Com direção de fotografia do irmão, Dib Lutfi (que se tornaria um dos mais celebrados profissionais do cinema brasileiro), o filme estrelado por Antonio Pitanga, Ziraldo e Agildo Ribeiro deu a partida numa carreira de diretor que incluiria longas como “A noite do espantalho” (1973, cujo protagonista foi vivido pelo cantor Alceu Valença) e “Bandeira de retalhos” (2018, que Sérgio filmou no morro do Vidigal, no Rio, onde morava).
Nos últimos anos, ele vinha se dedicando à literatura, à pintura (chegou a vender algumas telas para complementar o orçamento) e ao espetáculo “Cinema na música”, em que cantava as suas composições feitas para filmes, acompanhado pelos filhos Marina e Adriana Lutfi (vozes) e João Gurgel (voz e violão). Ano passado, o show virou CD e DVD, com participações de Alceu Valença, Geraldo Azevedo, Dori Caymmi e João Bosco.
Sérgio Ricardo morreu na manhã de ontem, aos 88 anos, no Hospital Samaritano, no Rio de Janeiro, onde estava internado há quatro meses. De acordo com os filhos, em nota à imprensa, ele foi vítima de insuficiência cardíaca. “Sérgio se submeteu a algumas internações desde agosto do ano passado quando fraturou o fêmur.
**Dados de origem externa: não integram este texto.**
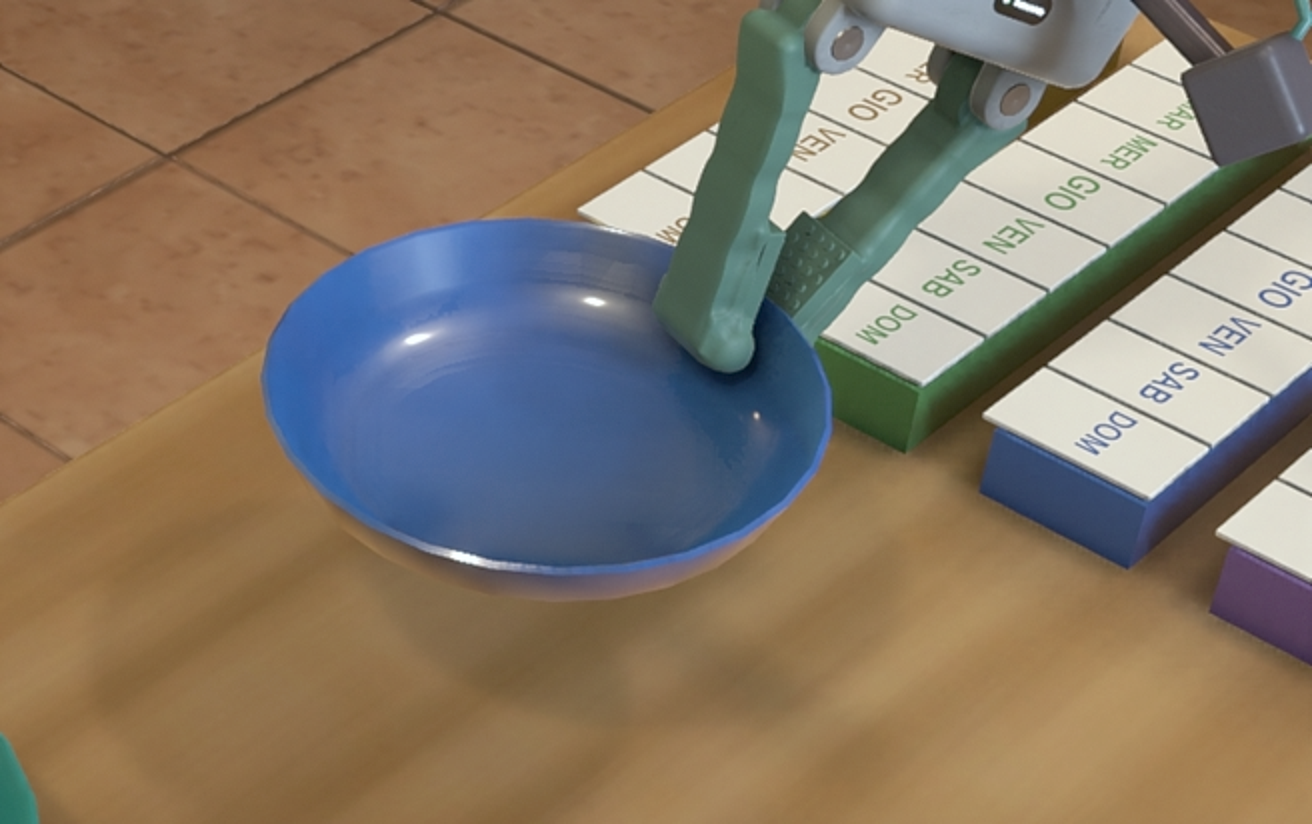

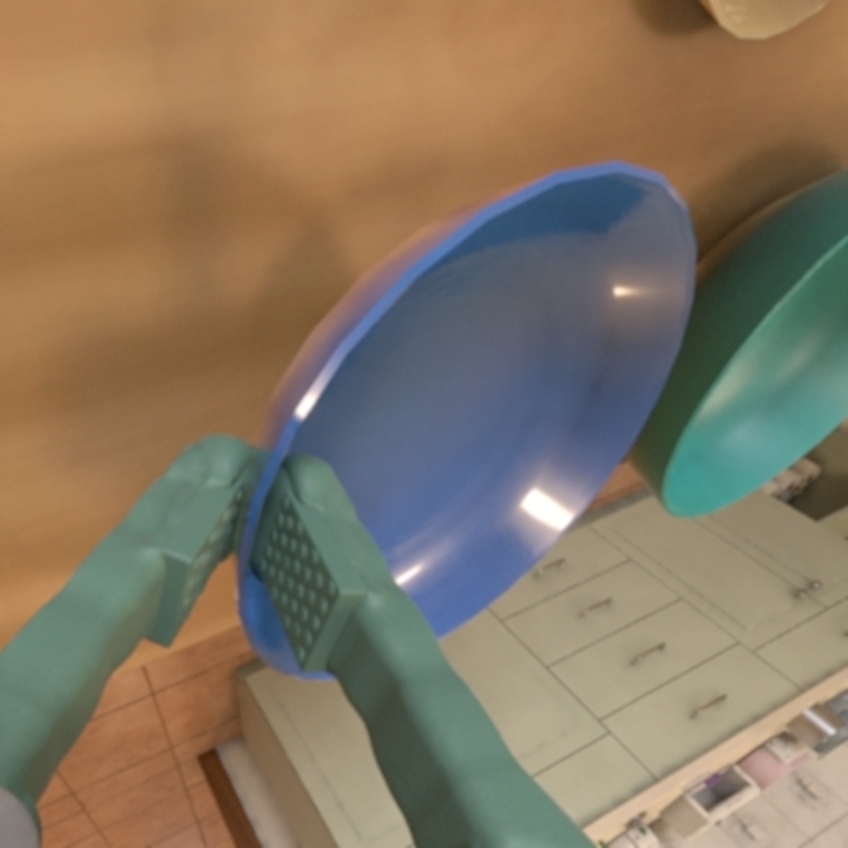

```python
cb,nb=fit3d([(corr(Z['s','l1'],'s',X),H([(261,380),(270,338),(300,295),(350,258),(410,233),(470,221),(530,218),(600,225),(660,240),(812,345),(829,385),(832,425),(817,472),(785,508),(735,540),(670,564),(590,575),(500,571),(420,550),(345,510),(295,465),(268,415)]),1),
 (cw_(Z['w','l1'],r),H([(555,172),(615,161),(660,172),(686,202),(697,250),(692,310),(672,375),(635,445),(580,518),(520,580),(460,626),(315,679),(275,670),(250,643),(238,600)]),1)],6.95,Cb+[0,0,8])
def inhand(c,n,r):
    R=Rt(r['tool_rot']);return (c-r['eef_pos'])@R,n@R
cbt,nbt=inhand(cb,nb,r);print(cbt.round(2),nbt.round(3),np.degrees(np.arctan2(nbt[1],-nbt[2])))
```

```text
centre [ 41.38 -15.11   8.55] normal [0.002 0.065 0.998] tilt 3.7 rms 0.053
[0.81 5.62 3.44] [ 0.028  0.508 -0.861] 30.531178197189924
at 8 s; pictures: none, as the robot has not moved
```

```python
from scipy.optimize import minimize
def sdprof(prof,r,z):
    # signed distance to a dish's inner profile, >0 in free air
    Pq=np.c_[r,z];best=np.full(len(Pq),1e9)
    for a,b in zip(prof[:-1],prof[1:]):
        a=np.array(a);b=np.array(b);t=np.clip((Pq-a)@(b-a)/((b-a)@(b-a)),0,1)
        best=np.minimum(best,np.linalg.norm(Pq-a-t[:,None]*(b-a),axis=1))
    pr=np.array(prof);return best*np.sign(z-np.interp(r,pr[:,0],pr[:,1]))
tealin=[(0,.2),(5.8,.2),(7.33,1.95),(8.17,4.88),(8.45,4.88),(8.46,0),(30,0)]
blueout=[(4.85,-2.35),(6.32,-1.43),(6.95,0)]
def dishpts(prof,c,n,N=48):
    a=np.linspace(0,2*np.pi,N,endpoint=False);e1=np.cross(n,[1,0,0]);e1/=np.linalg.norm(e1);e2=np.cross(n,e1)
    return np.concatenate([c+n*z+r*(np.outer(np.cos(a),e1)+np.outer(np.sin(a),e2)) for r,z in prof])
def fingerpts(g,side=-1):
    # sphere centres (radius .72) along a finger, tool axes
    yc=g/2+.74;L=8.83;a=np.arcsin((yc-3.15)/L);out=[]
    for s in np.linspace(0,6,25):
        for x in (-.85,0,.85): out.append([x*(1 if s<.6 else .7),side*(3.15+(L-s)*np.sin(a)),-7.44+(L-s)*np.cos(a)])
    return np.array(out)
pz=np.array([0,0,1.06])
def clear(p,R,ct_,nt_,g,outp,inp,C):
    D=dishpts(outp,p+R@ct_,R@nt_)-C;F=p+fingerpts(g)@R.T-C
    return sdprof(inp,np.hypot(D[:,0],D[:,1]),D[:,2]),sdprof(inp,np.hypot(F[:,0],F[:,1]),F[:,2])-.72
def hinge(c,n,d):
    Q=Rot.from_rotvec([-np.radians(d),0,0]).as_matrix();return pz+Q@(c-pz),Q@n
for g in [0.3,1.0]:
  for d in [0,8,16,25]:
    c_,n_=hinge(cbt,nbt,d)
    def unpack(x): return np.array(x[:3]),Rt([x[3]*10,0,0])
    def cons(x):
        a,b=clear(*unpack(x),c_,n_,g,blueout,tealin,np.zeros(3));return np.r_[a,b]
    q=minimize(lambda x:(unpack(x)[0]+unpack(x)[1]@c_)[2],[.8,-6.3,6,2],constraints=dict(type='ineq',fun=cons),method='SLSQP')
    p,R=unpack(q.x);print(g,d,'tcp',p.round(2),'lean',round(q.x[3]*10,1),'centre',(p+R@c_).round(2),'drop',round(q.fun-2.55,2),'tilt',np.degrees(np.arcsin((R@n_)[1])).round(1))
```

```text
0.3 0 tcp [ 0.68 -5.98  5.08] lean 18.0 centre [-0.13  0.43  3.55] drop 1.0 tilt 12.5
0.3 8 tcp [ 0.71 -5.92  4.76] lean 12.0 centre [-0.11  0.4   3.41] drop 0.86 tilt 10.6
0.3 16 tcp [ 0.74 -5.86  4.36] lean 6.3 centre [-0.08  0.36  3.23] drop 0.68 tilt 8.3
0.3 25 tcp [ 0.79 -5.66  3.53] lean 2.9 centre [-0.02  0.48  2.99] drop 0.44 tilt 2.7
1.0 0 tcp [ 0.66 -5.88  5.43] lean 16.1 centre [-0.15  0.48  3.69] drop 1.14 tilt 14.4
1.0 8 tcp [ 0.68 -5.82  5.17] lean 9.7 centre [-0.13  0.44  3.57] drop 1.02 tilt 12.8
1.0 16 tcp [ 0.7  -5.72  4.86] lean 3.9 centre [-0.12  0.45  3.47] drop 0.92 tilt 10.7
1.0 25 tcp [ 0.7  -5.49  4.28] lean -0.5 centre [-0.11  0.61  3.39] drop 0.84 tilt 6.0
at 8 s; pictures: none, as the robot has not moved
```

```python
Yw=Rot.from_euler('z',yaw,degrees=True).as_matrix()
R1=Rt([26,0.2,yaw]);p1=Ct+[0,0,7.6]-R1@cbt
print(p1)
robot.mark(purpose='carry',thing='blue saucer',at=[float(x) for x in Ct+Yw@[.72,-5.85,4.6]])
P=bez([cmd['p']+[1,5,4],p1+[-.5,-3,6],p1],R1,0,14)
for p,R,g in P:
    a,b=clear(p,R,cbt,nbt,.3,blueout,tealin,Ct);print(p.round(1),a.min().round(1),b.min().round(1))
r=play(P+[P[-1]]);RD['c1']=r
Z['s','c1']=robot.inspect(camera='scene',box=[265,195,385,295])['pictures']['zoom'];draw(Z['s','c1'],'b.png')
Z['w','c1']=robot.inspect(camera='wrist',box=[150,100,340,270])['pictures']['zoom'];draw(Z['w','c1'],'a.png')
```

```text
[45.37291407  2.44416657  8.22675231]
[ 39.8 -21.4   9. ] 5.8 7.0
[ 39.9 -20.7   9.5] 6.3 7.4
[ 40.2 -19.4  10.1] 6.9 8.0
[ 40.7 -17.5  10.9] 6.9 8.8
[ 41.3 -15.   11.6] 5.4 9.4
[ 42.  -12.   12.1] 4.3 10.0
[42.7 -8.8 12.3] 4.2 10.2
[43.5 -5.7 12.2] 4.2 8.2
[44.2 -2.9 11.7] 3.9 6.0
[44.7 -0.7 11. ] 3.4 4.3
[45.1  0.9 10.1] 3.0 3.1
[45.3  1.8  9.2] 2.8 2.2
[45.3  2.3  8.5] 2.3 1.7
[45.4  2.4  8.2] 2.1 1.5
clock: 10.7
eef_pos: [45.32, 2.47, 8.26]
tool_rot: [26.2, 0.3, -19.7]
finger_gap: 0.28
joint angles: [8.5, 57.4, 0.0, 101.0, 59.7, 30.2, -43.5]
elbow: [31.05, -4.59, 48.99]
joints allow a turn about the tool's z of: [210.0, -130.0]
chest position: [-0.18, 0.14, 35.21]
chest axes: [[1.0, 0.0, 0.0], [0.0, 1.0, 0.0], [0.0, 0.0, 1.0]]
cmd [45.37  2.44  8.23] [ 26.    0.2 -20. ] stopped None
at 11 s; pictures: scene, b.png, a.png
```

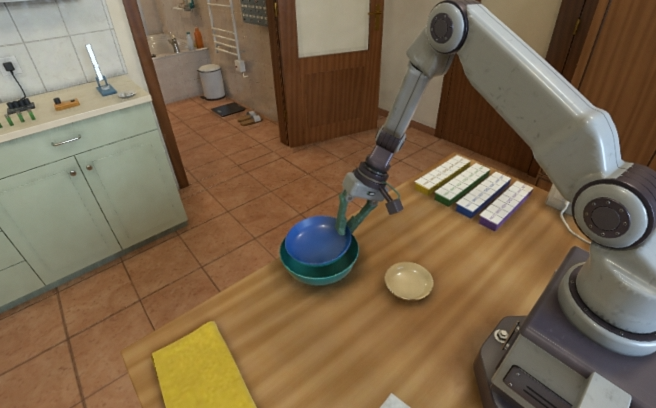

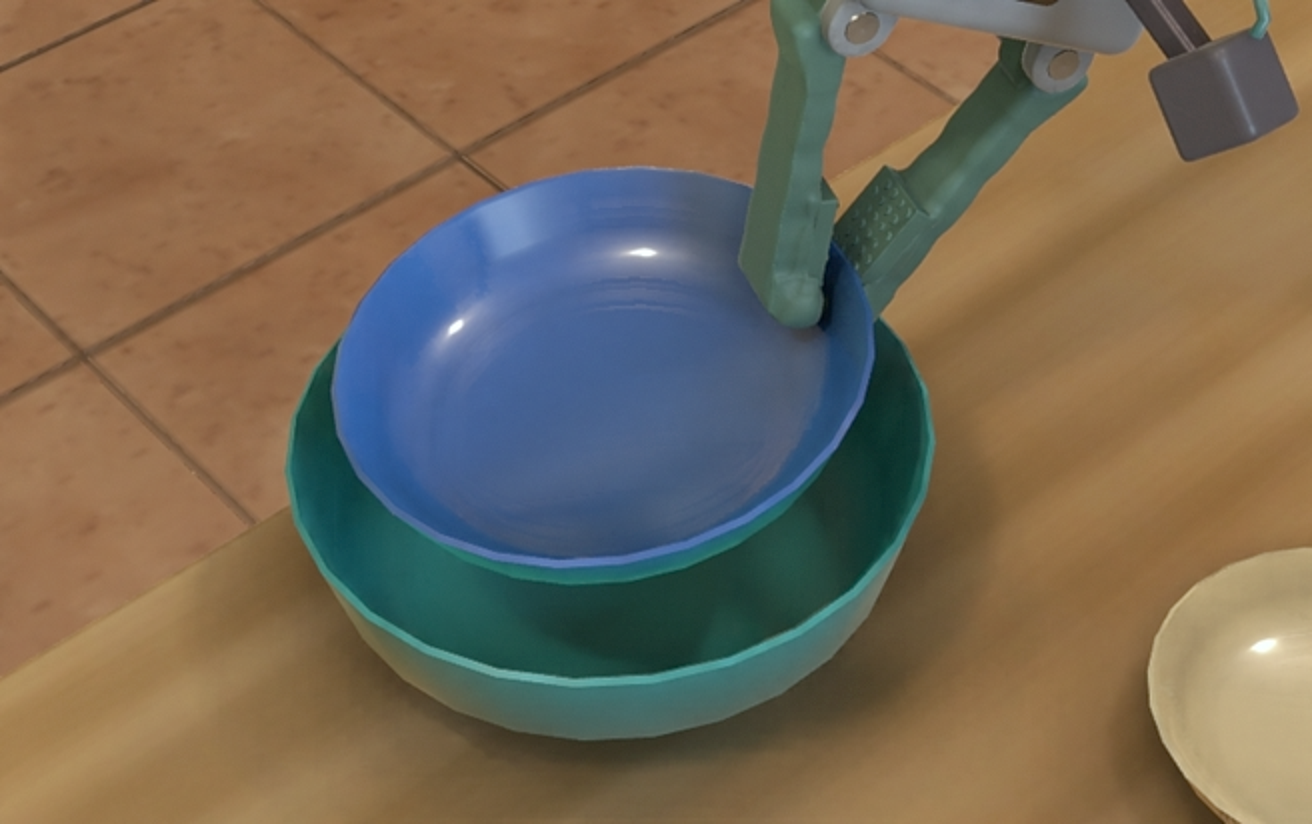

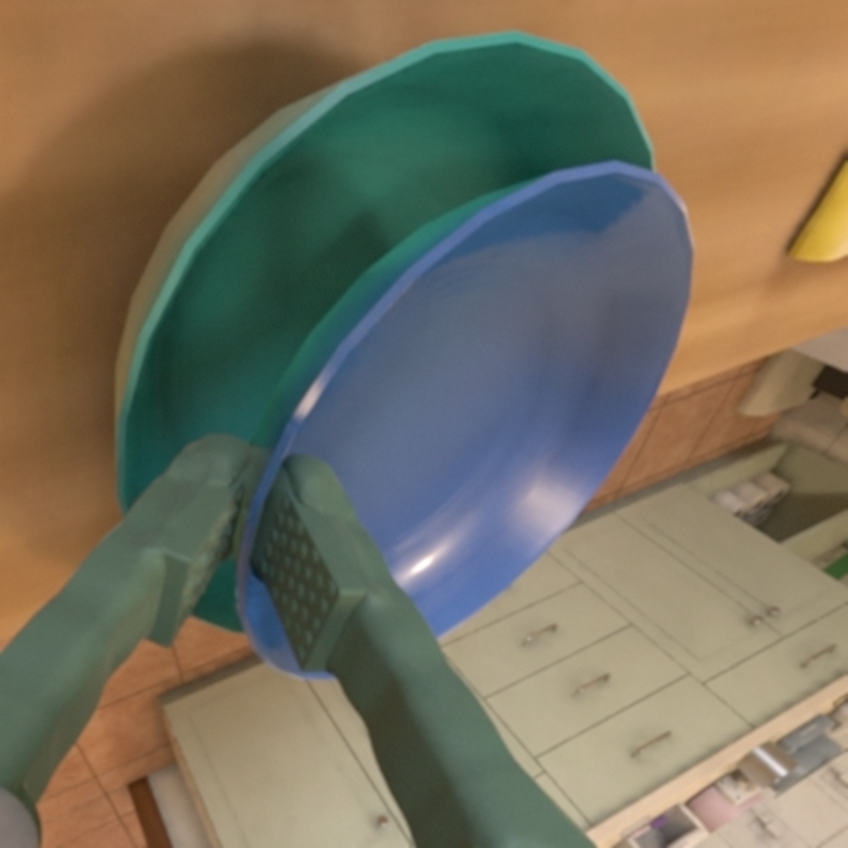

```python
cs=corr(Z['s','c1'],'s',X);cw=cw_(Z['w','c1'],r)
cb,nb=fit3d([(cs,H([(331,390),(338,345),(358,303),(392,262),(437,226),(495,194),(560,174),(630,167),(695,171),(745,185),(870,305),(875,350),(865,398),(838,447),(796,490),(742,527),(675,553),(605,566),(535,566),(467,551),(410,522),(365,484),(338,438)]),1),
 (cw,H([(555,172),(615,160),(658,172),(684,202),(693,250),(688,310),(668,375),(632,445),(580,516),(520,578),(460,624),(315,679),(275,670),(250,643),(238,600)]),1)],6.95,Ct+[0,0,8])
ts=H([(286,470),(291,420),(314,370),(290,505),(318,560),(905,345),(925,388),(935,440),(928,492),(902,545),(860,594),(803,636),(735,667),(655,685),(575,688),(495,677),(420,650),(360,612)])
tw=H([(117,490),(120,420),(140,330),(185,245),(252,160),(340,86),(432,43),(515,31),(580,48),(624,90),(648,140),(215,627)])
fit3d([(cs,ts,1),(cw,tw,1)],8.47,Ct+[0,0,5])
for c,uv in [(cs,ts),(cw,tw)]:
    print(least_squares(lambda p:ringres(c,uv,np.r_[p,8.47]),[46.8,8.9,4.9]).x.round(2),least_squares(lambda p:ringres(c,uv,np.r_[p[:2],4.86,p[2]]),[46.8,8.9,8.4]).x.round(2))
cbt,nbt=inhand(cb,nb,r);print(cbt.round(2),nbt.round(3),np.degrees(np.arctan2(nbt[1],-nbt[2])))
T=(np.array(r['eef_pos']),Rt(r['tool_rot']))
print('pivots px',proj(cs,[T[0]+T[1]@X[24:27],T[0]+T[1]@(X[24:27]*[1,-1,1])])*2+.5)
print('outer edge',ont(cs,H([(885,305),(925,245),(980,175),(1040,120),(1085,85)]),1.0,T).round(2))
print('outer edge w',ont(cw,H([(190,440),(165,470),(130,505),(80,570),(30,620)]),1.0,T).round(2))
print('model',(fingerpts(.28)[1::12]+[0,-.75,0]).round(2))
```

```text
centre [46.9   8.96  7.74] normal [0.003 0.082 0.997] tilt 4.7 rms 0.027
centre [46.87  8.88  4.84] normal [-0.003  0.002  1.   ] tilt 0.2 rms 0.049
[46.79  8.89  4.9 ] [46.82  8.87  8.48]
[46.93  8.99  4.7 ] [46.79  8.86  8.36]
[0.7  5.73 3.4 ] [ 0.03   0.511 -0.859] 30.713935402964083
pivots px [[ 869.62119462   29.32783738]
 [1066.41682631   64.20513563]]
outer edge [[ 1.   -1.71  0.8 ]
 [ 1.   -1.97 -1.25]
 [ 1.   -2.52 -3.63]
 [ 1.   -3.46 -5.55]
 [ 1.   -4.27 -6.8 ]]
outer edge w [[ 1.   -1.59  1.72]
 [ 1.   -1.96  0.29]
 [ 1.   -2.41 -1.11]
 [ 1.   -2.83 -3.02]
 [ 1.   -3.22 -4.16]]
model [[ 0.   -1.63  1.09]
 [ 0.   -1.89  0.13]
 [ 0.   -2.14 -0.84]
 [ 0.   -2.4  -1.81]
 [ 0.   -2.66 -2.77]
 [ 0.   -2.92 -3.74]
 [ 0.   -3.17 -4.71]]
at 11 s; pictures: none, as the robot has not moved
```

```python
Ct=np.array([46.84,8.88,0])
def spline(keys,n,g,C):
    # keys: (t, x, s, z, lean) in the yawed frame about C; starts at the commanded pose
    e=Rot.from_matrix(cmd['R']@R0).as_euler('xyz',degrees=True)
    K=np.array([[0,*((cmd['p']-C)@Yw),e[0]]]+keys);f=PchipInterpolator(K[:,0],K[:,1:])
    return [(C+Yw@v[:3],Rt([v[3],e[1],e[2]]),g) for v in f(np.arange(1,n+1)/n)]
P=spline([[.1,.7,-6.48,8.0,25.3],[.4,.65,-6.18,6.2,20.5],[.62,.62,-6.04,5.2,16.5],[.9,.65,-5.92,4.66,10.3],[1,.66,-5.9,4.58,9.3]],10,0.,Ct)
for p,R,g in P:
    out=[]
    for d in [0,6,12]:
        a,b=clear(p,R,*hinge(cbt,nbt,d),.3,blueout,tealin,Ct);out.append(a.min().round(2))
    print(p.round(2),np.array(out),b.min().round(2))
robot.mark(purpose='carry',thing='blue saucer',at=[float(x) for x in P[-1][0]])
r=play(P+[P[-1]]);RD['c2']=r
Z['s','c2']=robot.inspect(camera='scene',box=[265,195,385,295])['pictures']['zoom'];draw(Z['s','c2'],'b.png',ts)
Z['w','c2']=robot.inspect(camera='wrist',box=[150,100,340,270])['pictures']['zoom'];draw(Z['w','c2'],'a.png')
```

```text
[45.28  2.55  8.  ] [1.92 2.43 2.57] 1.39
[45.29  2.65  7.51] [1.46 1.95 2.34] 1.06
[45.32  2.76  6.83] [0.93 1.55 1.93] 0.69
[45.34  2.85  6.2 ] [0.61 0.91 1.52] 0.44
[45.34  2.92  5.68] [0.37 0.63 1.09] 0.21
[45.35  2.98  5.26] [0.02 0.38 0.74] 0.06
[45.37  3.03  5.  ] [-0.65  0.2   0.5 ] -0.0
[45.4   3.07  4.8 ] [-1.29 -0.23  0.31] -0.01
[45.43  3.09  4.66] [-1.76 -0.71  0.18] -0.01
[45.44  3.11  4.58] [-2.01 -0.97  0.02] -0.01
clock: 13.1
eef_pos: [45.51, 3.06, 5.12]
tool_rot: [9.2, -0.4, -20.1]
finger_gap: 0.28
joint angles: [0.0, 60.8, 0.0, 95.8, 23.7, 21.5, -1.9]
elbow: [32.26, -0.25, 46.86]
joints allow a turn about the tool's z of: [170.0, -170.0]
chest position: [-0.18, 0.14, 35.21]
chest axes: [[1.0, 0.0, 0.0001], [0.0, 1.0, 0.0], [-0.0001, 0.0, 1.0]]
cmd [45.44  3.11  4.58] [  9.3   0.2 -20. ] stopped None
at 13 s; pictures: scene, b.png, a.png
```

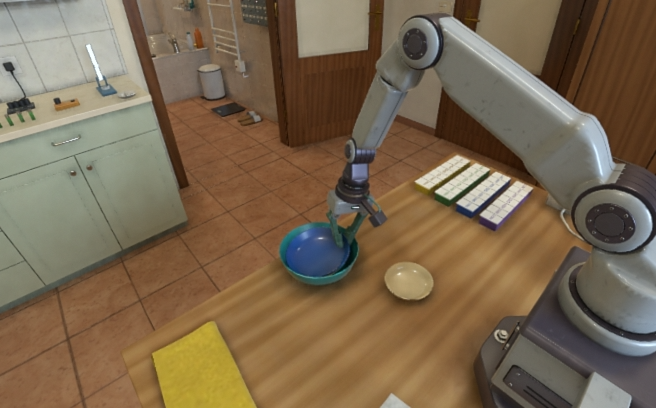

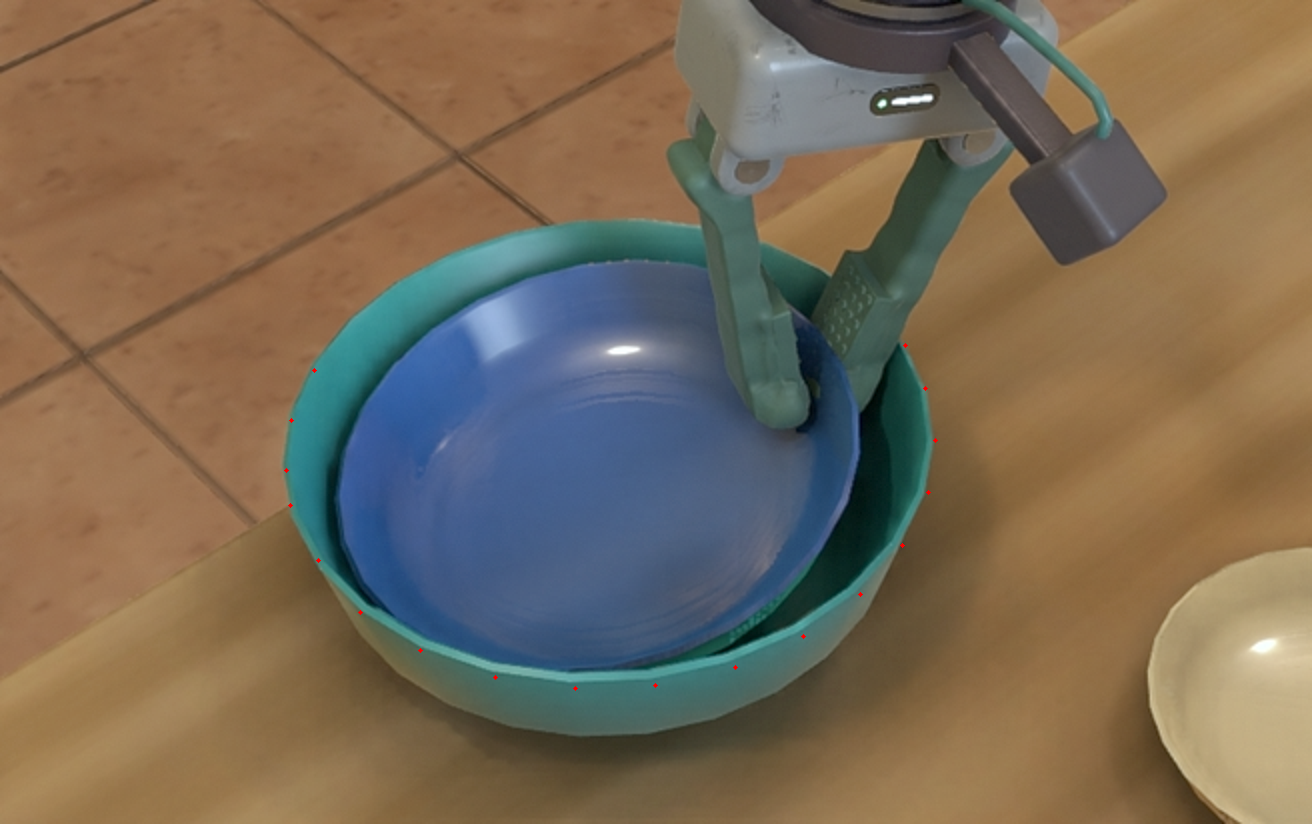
Chegou a pegar Covid no início de abril, mas se recuperou bem. No entanto, continuou internado por conta da insuficiência cardíaca”, explicaram Adriana, Marina e João.
Sem aglomeração
O velório será aberto e está marcado para começar às 14h de hoje, no Cemitério da Cacuia, na Ilha do Governador. Para evitar aglomeração, serão permitidas dez pessoas por vez na sala do velório. O sepultamento será feito às 16h30 no jazigo da família.
Durante todo o dia, artistas expressaram seu luto. “O dia está mais triste com a partida do meu amigo amado”, escreveu o cantor Jards Macalé. “Um multiartista, cantor, compositor de canções e trilhas sonoras fundamentais, cidadão exemplar e companheiro de lutas pelo direito autoral, deixa muita saudade. Viva Sérgio Ricardo!”, publicou o cantor Roberto Frejat.